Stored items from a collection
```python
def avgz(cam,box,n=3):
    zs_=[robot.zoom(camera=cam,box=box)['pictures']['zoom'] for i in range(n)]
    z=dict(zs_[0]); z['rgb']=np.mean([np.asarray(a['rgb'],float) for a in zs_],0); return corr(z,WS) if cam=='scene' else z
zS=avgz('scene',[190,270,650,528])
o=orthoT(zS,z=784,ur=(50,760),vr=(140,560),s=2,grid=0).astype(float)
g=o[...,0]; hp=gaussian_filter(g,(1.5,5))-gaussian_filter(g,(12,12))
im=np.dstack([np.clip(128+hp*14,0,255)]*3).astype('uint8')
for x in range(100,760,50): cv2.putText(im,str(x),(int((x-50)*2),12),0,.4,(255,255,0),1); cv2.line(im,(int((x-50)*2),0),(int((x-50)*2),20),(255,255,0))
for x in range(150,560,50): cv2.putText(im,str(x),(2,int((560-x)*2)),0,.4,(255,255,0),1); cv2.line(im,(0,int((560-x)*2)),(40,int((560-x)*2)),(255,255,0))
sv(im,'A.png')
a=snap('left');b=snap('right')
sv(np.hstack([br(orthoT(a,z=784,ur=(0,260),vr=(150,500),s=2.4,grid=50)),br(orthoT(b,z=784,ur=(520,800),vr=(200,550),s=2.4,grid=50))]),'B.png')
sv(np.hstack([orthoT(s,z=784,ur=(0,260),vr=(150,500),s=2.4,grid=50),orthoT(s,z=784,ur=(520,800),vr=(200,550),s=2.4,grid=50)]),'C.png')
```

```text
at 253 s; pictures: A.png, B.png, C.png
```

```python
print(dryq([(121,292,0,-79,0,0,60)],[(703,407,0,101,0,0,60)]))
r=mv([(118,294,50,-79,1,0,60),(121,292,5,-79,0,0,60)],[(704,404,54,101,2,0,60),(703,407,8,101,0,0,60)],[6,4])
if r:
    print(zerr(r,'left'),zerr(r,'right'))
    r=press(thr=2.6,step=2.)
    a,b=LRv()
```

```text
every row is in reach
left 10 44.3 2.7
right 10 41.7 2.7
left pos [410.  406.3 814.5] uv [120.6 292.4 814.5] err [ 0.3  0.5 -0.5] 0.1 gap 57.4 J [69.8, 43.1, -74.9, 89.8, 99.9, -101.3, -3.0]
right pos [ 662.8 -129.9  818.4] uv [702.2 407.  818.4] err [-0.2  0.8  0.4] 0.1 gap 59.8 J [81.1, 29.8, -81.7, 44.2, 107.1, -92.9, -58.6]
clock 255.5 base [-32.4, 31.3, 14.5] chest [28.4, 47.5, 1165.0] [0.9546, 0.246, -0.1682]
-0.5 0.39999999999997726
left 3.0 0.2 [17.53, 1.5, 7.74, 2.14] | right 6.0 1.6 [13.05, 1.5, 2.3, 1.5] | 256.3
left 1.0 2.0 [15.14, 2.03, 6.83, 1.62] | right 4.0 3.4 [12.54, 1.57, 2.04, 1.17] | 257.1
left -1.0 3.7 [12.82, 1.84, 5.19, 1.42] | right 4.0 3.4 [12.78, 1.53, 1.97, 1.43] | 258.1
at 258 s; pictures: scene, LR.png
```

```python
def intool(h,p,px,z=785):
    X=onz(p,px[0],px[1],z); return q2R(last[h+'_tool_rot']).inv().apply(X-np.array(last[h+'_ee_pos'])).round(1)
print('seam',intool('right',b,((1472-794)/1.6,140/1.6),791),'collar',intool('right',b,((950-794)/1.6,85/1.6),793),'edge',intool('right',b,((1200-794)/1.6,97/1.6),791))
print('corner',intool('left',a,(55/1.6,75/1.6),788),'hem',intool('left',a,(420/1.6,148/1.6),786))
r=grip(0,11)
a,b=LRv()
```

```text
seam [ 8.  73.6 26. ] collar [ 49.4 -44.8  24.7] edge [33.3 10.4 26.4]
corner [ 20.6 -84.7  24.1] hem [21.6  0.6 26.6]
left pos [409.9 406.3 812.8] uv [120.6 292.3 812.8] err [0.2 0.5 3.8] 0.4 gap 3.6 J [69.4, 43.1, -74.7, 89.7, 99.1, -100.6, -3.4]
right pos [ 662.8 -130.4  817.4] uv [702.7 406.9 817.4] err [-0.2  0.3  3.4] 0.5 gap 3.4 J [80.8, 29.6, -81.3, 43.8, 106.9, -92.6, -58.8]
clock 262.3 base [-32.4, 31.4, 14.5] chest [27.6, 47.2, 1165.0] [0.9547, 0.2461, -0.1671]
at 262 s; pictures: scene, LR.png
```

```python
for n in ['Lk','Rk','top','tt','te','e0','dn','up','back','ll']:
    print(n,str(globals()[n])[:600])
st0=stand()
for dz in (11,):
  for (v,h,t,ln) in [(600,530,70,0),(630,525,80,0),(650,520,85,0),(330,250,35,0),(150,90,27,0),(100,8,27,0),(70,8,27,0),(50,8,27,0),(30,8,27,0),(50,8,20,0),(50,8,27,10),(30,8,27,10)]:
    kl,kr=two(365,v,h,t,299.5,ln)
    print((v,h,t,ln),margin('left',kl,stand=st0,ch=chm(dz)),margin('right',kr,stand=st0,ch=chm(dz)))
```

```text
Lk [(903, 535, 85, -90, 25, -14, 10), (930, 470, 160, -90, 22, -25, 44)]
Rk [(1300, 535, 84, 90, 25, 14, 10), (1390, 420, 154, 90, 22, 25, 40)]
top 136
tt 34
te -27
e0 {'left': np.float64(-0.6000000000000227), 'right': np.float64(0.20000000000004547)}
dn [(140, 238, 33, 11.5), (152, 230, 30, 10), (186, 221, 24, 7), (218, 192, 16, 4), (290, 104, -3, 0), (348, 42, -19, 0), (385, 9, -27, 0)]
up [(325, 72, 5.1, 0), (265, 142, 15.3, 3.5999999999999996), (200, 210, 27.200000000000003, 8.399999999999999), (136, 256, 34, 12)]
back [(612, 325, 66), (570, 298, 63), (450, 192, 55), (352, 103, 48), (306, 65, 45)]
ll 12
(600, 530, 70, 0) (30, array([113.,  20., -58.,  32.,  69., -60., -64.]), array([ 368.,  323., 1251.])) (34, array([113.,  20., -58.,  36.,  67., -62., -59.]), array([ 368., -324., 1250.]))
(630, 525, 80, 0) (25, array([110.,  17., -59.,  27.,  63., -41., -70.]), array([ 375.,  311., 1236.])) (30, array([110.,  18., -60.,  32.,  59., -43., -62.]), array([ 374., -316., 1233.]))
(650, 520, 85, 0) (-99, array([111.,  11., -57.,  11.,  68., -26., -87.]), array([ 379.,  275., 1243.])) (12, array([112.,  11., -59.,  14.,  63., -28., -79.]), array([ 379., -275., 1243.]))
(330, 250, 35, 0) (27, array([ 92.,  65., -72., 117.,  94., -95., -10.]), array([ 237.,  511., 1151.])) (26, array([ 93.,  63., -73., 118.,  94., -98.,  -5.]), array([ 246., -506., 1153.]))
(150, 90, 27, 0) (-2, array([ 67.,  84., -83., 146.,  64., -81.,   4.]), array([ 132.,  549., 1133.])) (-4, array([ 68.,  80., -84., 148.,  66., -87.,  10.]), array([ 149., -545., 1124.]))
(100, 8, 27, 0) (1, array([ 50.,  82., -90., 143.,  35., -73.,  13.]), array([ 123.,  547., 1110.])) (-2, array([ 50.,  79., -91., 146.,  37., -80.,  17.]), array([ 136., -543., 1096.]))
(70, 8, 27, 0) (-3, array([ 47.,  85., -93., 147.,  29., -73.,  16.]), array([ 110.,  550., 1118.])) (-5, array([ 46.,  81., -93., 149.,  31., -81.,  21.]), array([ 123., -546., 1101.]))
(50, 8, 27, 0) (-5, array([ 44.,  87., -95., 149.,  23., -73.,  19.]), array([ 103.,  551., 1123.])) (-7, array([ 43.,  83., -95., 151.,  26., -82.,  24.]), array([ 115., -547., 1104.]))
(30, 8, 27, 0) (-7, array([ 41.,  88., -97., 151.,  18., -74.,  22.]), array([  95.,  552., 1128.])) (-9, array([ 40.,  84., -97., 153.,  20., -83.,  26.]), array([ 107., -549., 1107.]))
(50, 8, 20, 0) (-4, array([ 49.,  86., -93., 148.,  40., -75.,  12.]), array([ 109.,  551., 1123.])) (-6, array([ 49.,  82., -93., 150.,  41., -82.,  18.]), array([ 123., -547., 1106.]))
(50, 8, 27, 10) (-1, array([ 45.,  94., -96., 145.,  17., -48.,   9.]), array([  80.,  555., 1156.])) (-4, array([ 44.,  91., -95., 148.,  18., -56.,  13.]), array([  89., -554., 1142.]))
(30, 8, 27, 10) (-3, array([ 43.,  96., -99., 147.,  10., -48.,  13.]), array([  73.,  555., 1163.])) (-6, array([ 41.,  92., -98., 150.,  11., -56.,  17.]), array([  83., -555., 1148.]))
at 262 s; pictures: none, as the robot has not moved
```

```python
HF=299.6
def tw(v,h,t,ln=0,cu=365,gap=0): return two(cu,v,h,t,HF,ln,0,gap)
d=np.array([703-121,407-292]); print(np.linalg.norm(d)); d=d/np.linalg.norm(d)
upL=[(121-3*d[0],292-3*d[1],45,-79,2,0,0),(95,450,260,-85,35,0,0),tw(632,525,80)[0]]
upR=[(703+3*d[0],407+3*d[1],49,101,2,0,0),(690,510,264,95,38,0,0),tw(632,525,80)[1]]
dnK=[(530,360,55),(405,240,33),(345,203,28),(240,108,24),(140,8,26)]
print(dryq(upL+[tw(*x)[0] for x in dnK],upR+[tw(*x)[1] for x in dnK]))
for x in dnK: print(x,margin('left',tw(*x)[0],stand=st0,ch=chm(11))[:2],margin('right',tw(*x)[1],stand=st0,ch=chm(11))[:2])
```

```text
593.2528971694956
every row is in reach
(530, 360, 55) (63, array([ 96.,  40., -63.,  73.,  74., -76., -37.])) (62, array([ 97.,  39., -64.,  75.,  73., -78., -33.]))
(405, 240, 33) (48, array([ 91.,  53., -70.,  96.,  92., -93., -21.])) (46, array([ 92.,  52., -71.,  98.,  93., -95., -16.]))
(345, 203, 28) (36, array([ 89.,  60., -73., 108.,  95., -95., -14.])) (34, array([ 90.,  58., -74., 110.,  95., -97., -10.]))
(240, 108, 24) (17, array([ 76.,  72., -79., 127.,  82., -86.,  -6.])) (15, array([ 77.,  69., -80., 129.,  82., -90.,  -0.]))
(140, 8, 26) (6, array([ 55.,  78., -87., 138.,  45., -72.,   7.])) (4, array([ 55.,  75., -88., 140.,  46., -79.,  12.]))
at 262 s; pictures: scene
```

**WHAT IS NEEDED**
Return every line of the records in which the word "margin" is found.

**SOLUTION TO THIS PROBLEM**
    print((v,h,t,ln),margin('left',kl,stand=st0,ch=chm(dz)),margin('right',kr,stand=st0,ch=chm(dz)))
for x in dnK: print(x,margin('left',tw(*x)[0],stand=st0,ch=chm(11))[:2],margin('right',tw(*x)[1],stand=st0,ch=chm(11))[:2])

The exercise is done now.